This discussion paper synthesises existing perspectives and emerging debates around the interpretation and implementation of Article 2.1(c) of the Paris Agreement. It draws on literature, stakeholder dialogues and submissions to propose a working definition that supports future assessments of progress towards aligning finance with low-emission and climate-resilient development pathways.
Key insights
Origins and diverging interpretations
Article 2.1(c) is intentionally broad and has been subject to varying interpretations:
- As an obligation tied to Article 9, prioritising finance to developing countries
- As a transformation goal, encompassing all financial flows: public and private, domestic and global
- As a complementary element to mitigation and adaptation, working in synergy with Articles 2.1(a) and (b)

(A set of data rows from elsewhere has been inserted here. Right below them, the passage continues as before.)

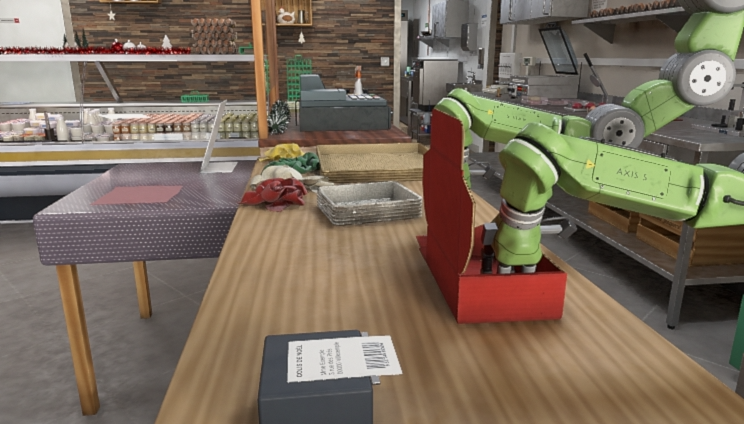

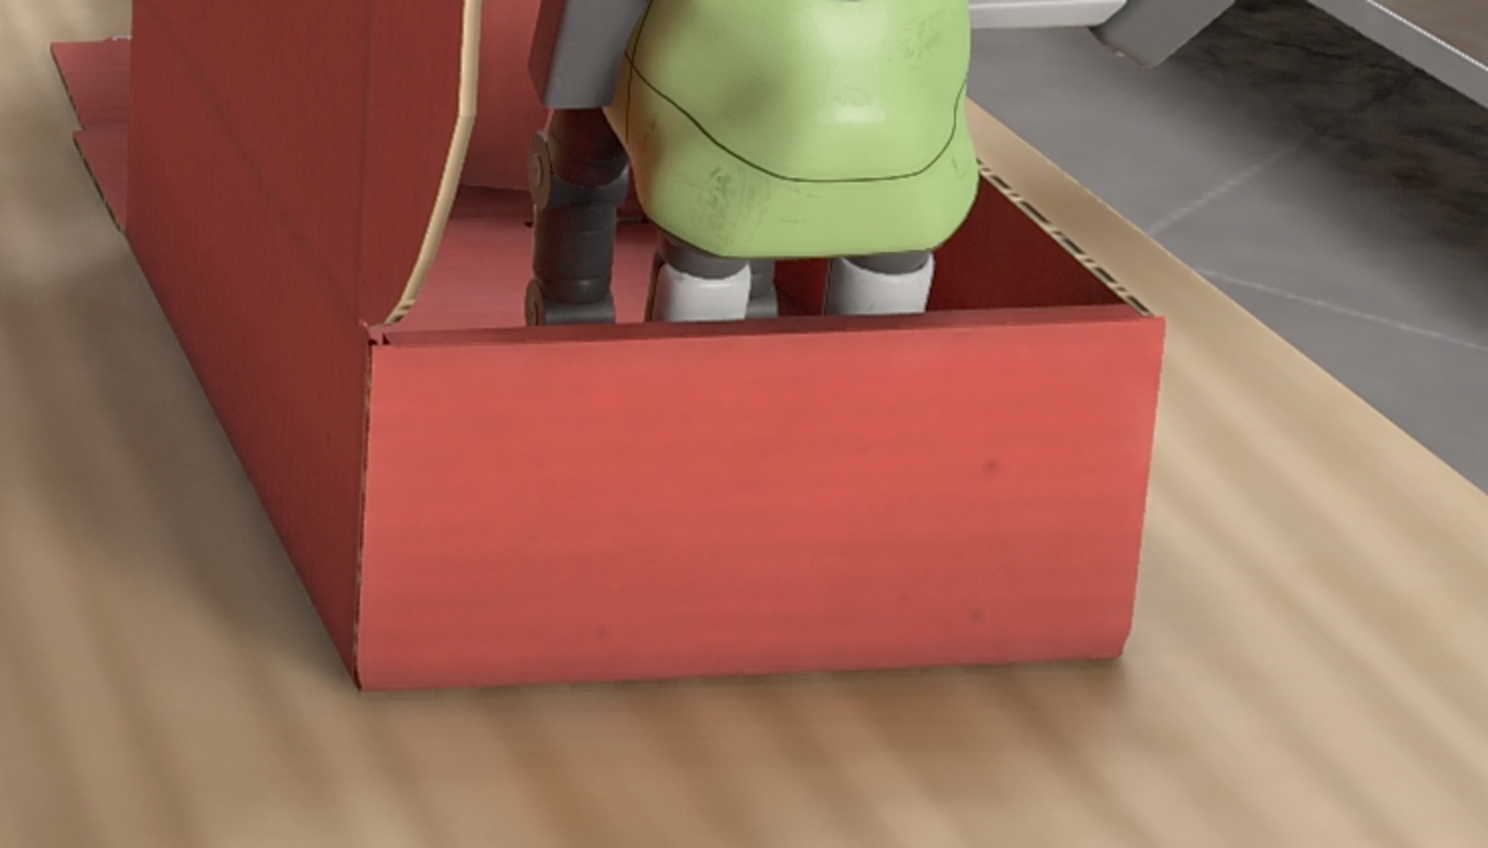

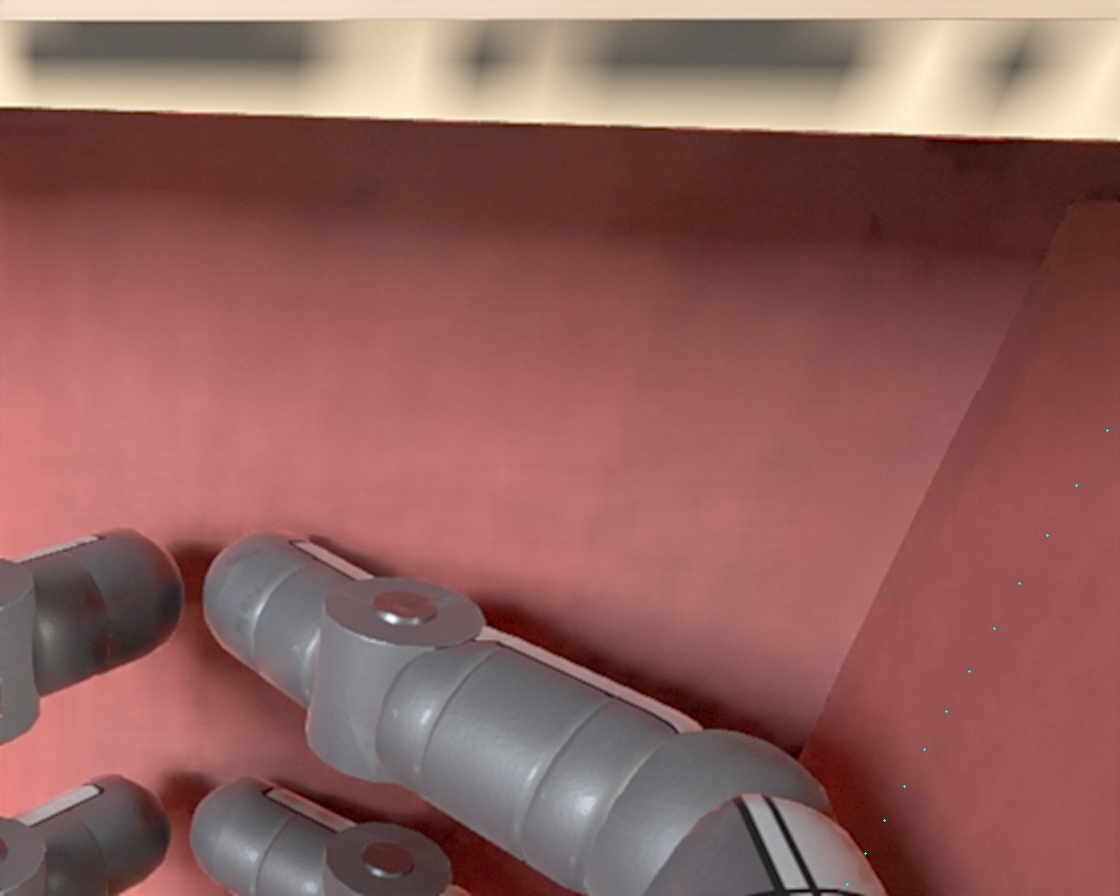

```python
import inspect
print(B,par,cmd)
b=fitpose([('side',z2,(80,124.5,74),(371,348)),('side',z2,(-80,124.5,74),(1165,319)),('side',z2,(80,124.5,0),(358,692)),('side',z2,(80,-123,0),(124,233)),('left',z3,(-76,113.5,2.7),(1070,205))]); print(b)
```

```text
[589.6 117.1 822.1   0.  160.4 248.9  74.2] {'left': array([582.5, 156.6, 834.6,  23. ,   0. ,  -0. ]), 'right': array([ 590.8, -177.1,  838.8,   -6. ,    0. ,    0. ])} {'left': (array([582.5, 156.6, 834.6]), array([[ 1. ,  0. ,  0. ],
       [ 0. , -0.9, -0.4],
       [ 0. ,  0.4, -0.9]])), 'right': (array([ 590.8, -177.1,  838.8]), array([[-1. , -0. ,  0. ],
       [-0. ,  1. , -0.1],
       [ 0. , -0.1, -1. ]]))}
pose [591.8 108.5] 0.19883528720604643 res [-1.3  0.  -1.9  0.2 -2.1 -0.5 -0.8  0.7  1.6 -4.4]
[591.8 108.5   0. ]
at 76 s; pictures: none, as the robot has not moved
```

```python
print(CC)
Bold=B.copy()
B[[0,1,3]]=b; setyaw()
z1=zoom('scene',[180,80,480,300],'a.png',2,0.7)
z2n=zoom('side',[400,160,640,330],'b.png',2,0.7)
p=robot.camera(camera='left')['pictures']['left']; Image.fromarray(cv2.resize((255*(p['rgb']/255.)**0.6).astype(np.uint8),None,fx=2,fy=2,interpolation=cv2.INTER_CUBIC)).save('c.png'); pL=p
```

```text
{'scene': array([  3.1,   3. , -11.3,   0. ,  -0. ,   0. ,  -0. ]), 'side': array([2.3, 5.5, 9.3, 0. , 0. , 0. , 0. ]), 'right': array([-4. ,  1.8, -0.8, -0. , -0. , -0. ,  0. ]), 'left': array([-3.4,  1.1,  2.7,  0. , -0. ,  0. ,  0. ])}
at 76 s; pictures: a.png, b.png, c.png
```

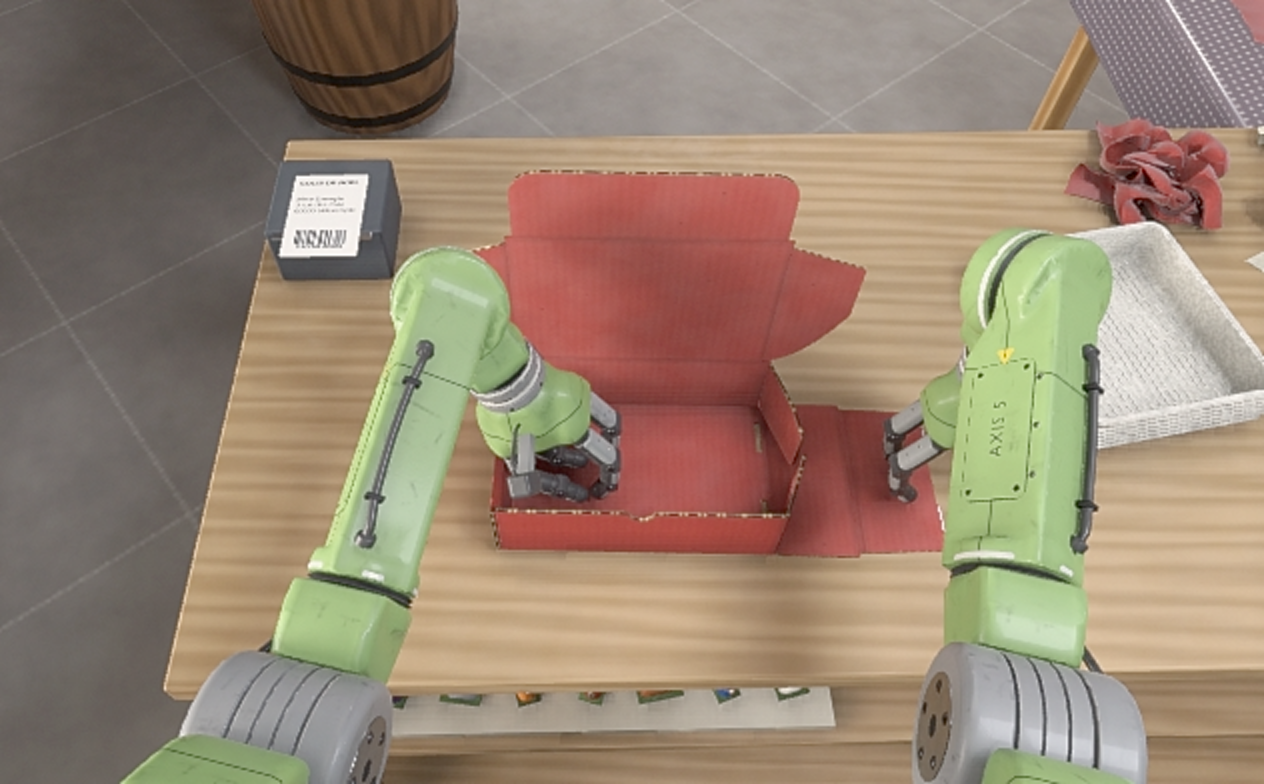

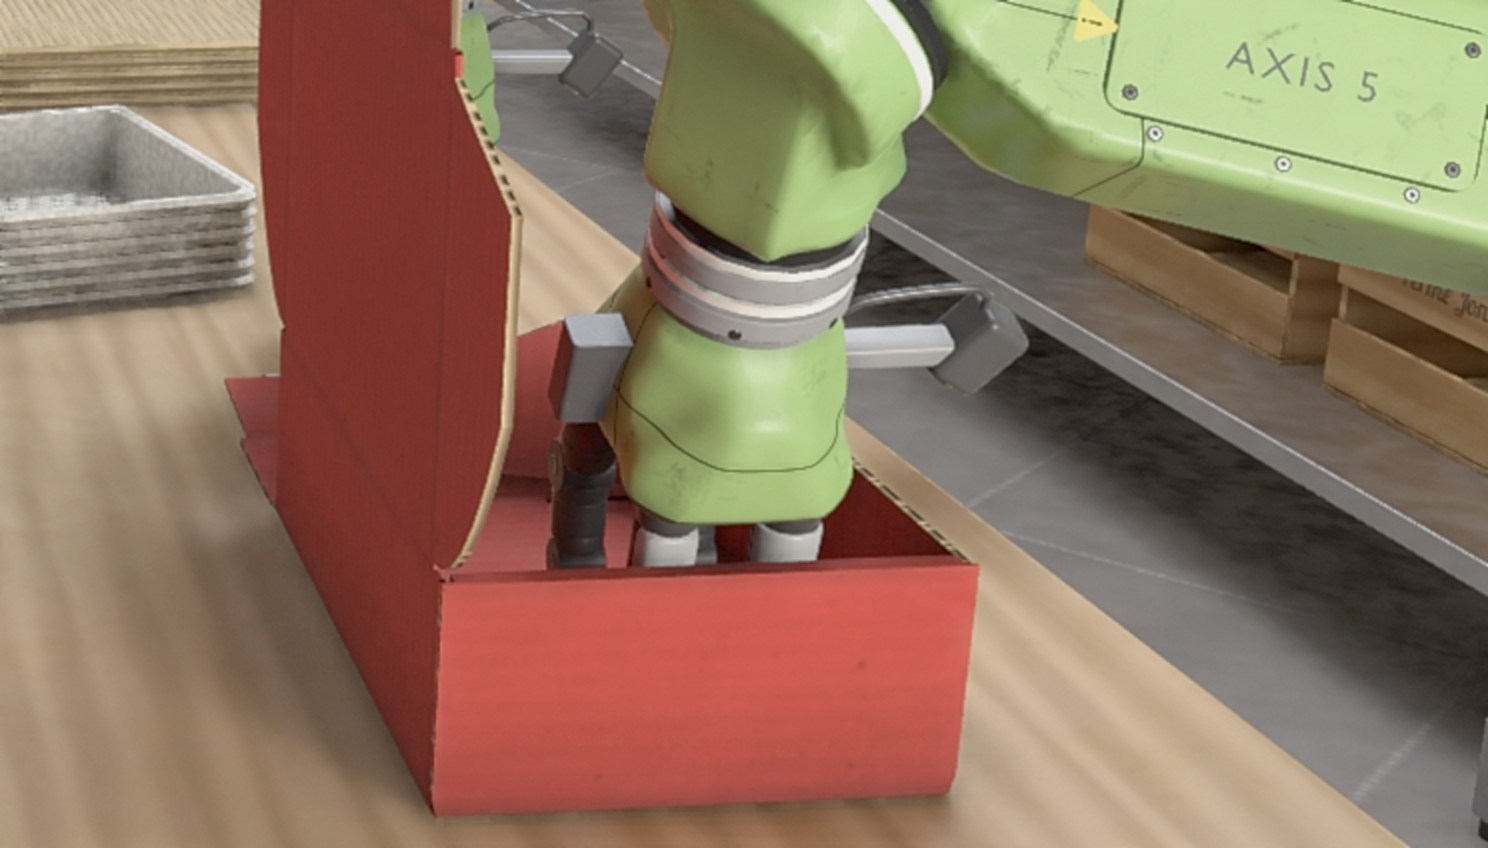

These differing views often reflect deeper political concerns, such as perceived obligations or shifts in responsibility.
Key conceptual challenges
A central issue is the interpretation of “consistency” and what constitutes a “pathway” towards climate-resilient development. Diverging views include whether such pathways should reflect 1.5°C-consistent mitigation targets, broader national priorities, or a combination of both. The role of Article 2.1(c) within the Paris Agreement architecture, whether as a means to achieve other objectives or a standalone goal, remains a matter of debate.
Scope of finance and political implications
The goal of Article 2.1(c) applies to all financial flows, but current policy and assessment efforts focus on a narrower subset, especially formal flows and trade-related finance. Tensions persist over how this goal interacts with Article 9 on climate finance. Clarity is needed on the role of private finance, which is often under-addressed despite its recognised importance.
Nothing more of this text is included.